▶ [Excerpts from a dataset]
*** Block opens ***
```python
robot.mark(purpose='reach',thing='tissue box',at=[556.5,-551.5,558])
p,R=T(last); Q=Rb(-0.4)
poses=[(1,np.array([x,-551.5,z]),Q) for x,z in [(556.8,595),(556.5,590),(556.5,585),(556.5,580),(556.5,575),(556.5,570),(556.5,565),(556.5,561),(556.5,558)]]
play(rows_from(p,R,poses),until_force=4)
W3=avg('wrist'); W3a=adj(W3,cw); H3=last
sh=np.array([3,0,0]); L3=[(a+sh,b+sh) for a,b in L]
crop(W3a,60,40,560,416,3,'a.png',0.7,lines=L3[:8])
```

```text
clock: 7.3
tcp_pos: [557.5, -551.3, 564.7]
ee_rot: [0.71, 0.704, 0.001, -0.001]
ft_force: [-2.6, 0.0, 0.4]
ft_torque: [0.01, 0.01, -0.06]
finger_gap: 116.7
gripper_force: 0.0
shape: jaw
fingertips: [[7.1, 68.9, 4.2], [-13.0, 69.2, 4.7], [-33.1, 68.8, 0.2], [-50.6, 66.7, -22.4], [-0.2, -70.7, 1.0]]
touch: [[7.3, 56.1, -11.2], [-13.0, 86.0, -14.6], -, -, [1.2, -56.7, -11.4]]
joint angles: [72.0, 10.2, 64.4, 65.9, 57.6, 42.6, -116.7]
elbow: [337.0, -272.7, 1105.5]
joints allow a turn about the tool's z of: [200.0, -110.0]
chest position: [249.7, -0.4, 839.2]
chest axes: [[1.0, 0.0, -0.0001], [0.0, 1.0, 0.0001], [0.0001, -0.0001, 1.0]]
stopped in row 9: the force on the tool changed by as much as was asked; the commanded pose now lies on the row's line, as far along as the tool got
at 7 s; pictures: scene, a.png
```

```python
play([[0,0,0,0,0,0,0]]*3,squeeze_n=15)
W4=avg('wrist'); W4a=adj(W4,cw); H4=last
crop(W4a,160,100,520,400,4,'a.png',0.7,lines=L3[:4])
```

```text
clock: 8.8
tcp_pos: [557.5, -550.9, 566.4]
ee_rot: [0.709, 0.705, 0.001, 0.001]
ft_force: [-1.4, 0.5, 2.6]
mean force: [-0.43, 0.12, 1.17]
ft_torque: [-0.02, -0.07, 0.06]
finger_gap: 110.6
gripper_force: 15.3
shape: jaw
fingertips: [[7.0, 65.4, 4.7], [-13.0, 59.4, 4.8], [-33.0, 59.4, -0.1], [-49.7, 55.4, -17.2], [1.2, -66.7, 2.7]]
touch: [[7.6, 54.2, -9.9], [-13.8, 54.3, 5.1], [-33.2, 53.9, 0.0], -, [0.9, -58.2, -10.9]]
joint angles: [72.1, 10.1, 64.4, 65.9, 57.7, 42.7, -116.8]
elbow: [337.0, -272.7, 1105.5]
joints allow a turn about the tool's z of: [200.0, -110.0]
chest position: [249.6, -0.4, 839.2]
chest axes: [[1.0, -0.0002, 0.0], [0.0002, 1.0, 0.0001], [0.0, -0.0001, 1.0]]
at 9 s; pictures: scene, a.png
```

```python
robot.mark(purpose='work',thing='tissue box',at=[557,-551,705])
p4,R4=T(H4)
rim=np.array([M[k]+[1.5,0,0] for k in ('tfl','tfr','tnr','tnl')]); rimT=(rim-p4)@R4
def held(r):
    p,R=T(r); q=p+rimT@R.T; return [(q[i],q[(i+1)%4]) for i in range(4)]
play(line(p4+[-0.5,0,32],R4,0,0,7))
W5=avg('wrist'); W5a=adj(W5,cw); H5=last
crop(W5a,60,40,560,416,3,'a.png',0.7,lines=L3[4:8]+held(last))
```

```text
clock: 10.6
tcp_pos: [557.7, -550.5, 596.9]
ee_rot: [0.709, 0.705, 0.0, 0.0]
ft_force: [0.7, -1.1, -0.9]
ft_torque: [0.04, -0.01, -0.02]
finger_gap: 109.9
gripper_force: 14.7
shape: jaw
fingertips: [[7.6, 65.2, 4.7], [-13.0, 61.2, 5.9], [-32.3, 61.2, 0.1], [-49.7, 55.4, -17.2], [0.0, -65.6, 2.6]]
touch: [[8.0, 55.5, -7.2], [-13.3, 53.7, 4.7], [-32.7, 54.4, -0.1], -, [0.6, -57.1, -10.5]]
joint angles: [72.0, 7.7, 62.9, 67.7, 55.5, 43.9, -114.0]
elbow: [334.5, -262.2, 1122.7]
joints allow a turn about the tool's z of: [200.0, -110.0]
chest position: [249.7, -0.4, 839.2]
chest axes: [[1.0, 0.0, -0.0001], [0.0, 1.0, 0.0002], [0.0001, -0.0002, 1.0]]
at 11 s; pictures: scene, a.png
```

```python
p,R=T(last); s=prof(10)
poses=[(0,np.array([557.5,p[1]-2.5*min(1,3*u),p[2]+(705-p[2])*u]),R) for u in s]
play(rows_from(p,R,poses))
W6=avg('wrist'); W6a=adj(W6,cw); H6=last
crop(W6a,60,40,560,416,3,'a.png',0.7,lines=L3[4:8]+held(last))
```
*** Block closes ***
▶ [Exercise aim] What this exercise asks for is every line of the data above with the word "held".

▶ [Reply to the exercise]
def held(r):
crop(W5a,60,40,560,416,3,'a.png',0.7,lines=L3[4:8]+held(last))
crop(W6a,60,40,560,416,3,'a.png',0.7,lines=L3[4:8]+held(last))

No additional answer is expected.